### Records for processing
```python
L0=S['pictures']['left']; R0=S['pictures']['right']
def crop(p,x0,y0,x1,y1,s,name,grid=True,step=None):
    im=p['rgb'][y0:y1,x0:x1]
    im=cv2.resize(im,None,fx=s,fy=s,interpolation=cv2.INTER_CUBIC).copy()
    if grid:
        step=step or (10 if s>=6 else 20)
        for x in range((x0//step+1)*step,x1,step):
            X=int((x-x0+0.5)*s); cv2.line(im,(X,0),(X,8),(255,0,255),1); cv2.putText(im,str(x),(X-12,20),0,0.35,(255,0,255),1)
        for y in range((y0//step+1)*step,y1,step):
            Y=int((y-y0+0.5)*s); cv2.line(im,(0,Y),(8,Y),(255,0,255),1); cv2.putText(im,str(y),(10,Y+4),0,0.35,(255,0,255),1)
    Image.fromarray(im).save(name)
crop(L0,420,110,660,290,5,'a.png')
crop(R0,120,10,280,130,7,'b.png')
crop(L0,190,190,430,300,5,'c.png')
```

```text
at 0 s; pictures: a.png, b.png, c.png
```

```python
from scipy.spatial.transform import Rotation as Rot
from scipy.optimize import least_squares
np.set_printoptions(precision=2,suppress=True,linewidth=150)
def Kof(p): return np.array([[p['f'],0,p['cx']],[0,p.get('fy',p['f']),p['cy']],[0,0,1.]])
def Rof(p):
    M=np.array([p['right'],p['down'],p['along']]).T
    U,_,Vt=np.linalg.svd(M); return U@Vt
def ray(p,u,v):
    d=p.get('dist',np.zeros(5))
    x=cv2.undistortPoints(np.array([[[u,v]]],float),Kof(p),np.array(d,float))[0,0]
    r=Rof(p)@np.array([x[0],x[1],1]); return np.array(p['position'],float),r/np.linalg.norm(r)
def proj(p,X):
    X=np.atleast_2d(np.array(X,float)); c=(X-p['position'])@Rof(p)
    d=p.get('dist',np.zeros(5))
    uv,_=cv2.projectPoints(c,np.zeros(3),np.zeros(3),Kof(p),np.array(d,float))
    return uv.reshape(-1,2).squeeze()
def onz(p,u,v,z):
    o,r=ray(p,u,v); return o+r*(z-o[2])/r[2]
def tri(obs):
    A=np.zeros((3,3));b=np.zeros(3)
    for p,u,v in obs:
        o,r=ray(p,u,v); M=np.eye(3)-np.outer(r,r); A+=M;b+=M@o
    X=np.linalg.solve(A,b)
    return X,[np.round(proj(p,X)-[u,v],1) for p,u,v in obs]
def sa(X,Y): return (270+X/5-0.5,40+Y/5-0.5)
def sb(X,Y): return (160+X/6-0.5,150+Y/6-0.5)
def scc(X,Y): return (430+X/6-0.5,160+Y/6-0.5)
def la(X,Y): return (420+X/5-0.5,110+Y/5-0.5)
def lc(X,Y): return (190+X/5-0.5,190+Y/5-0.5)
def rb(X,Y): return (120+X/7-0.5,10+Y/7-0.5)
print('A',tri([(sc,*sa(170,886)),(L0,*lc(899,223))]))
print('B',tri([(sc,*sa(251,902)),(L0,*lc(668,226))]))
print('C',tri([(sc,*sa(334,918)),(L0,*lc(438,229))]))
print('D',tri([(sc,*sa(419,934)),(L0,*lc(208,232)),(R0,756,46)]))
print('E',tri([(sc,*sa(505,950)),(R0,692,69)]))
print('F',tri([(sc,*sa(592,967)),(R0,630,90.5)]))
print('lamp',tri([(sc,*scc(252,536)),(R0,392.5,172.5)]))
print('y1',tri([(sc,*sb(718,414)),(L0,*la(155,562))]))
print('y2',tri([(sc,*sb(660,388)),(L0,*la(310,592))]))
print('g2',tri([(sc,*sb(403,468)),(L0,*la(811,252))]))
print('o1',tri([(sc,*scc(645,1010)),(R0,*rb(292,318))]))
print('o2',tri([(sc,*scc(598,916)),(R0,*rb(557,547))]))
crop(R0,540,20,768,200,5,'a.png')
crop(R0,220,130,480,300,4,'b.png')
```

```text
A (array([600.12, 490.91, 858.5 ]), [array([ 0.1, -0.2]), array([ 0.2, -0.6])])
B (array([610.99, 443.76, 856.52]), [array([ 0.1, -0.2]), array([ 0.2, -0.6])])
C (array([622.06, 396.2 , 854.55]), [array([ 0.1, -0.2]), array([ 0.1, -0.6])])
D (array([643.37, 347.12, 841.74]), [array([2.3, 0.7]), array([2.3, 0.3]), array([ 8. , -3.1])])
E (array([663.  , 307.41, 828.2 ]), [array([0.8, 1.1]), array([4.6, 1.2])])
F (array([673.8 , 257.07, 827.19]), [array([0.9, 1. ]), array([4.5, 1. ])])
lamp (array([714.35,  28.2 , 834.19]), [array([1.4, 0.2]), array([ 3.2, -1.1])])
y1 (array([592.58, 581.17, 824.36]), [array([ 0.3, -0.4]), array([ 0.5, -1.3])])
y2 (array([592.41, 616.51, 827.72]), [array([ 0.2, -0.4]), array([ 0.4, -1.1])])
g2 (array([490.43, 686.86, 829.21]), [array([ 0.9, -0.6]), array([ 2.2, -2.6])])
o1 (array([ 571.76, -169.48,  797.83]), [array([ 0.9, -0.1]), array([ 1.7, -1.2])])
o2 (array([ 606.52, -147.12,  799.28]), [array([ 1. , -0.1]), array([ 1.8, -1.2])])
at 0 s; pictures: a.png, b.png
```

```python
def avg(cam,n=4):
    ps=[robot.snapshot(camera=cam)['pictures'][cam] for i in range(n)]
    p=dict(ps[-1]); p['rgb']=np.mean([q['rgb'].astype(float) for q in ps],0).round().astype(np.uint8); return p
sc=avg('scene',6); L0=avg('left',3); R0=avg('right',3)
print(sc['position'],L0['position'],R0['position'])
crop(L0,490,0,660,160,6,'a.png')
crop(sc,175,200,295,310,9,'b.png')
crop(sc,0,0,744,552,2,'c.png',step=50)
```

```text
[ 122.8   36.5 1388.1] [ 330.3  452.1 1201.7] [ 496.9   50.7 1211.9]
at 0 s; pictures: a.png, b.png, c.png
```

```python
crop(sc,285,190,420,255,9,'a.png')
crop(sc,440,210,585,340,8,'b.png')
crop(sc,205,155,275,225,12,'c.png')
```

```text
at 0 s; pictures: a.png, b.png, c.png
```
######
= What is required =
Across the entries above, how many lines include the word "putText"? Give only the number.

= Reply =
2